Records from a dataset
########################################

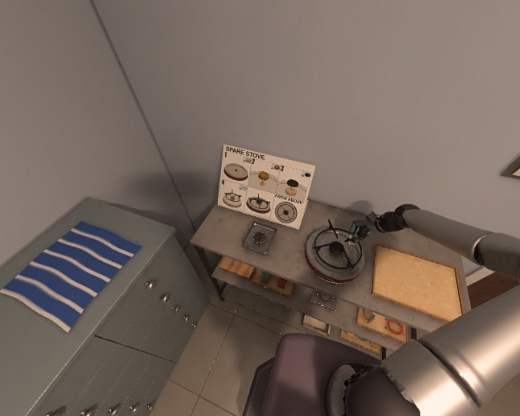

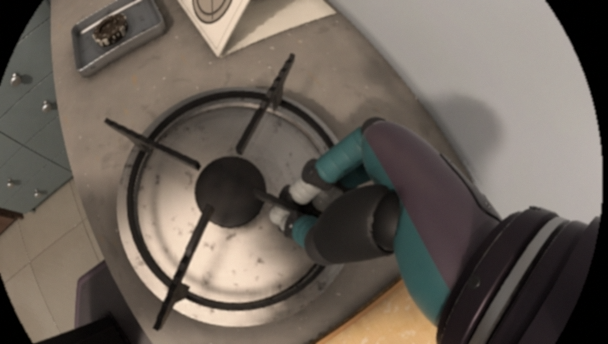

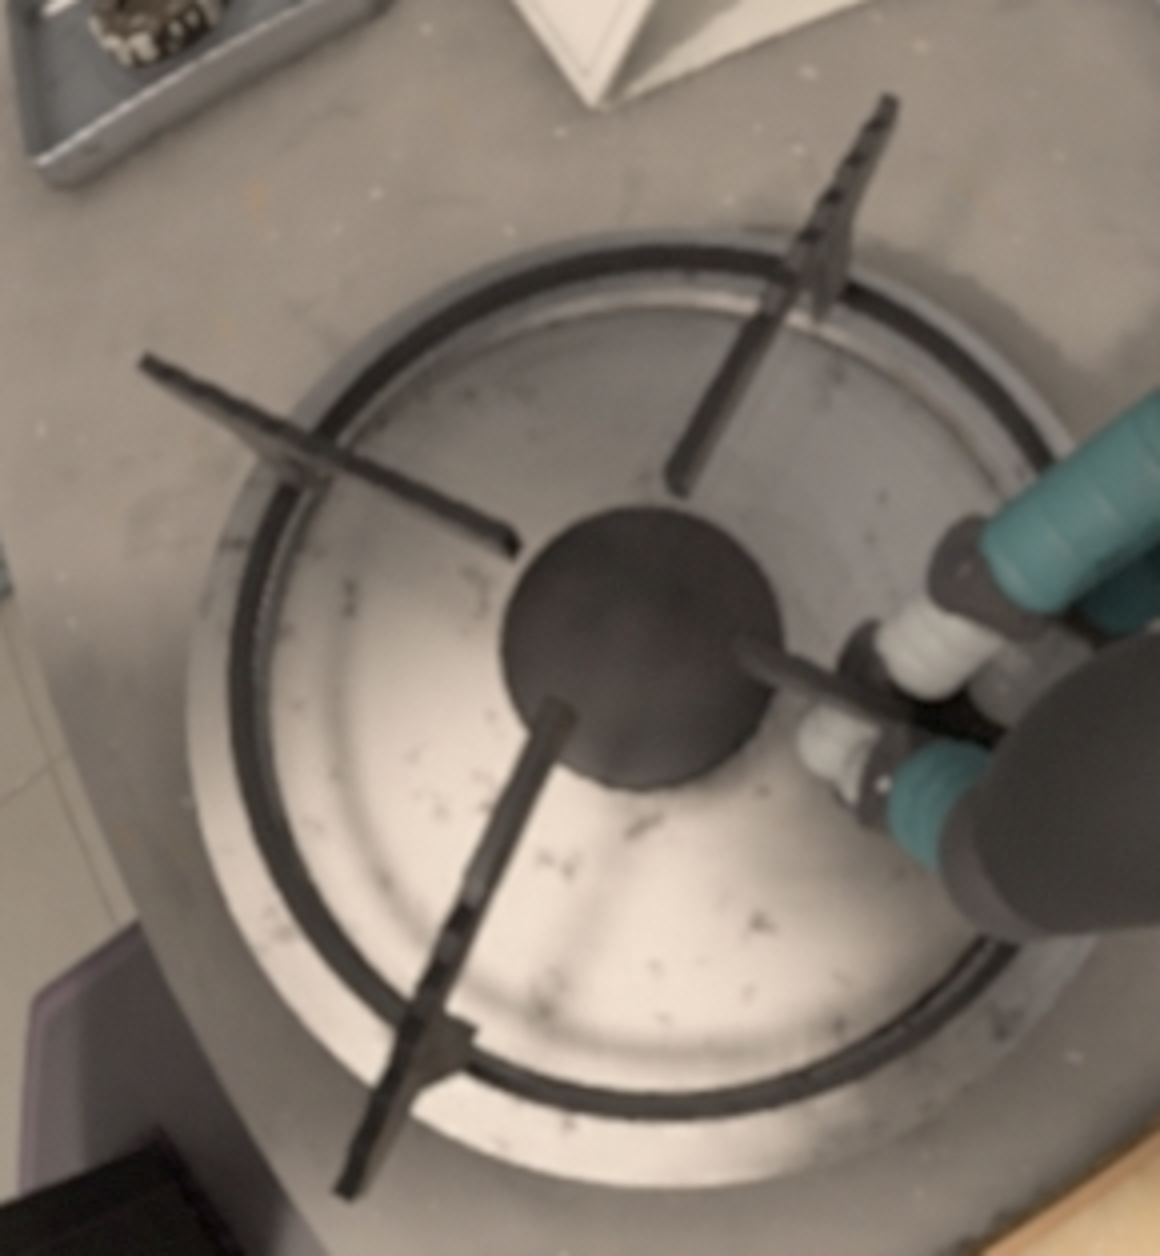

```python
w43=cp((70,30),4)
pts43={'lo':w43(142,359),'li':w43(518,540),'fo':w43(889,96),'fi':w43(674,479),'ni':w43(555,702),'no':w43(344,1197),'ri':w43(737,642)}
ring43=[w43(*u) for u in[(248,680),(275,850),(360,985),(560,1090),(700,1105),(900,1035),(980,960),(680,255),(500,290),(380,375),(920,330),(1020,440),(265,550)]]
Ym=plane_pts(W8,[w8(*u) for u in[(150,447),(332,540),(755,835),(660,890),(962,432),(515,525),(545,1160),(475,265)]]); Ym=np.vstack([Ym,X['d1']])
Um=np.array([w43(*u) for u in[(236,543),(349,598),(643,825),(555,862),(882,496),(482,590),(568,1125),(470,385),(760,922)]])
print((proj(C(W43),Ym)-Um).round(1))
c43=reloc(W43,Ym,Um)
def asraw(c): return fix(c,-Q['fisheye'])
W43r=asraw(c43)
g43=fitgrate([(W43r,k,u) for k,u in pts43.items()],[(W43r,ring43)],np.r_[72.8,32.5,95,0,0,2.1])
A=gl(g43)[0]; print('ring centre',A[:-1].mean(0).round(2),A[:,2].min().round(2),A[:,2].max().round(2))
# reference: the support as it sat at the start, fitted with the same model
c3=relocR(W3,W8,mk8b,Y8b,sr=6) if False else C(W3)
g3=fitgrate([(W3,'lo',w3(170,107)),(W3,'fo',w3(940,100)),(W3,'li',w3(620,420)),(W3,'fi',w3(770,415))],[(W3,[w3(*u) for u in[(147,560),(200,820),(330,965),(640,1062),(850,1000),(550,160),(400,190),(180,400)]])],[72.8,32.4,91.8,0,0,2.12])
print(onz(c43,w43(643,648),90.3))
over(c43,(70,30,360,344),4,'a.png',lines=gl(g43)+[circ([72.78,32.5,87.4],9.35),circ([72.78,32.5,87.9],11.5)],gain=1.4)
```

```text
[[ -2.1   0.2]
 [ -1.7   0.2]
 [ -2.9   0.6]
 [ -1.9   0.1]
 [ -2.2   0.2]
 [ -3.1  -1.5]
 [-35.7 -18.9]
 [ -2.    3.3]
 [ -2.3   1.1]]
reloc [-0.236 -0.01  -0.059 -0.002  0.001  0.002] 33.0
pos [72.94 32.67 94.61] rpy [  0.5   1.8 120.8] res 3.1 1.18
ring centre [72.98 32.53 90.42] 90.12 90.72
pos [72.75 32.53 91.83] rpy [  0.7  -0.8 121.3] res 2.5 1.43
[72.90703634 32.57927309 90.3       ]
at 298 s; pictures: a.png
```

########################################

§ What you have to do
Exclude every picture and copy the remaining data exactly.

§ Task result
```python
w43=cp((70,30),4)
pts43={'lo':w43(142,359),'li':w43(518,540),'fo':w43(889,96),'fi':w43(674,479),'ni':w43(555,702),'no':w43(344,1197),'ri':w43(737,642)}
ring43=[w43(*u) for u in[(248,680),(275,850),(360,985),(560,1090),(700,1105),(900,1035),(980,960),(680,255),(500,290),(380,375),(920,330),(1020,440),(265,550)]]
Ym=plane_pts(W8,[w8(*u) for u in[(150,447),(332,540),(755,835),(660,890),(962,432),(515,525),(545,1160),(475,265)]]); Ym=np.vstack([Ym,X['d1']])
Um=np.array([w43(*u) for u in[(236,543),(349,598),(643,825),(555,862),(882,496),(482,590),(568,1125),(470,385),(760,922)]])
print((proj(C(W43),Ym)-Um).round(1))
c43=reloc(W43,Ym,Um)
def asraw(c): return fix(c,-Q['fisheye'])
W43r=asraw(c43)
g43=fitgrate([(W43r,k,u) for k,u in pts43.items()],[(W43r,ring43)],np.r_[72.8,32.5,95,0,0,2.1])
A=gl(g43)[0]; print('ring centre',A[:-1].mean(0).round(2),A[:,2].min().round(2),A[:,2].max().round(2))
# reference: the support as it sat at the start, fitted with the same model
c3=relocR(W3,W8,mk8b,Y8b,sr=6) if False else C(W3)
g3=fitgrate([(W3,'lo',w3(170,107)),(W3,'fo',w3(940,100)),(W3,'li',w3(620,420)),(W3,'fi',w3(770,415))],[(W3,[w3(*u) for u in[(147,560),(200,820),(330,965),(640,1062),(850,1000),(550,160),(400,190),(180,400)]])],[72.8,32.4,91.8,0,0,2.12])
print(onz(c43,w43(643,648),90.3))
over(c43,(70,30,360,344),4,'a.png',lines=gl(g43)+[circ([72.78,32.5,87.4],9.35),circ([72.78,32.5,87.9],11.5)],gain=1.4)
```

```text
[[ -2.1   0.2]
 [ -1.7   0.2]
 [ -2.9   0.6]
 [ -1.9   0.1]
 [ -2.2   0.2]
 [ -3.1  -1.5]
 [-35.7 -18.9]
 [ -2.    3.3]
 [ -2.3   1.1]]
reloc [-0.236 -0.01  -0.059 -0.002  0.001  0.002] 33.0
pos [72.94 32.67 94.61] rpy [  0.5   1.8 120.8] res 3.1 1.18
ring centre [72.98 32.53 90.42] 90.12 90.72
pos [72.75 32.53 91.83] rpy [  0.7  -0.8 121.3] res 2.5 1.43
[72.90703634 32.57927309 90.3       ]
at 298 s; pictures: a.png
```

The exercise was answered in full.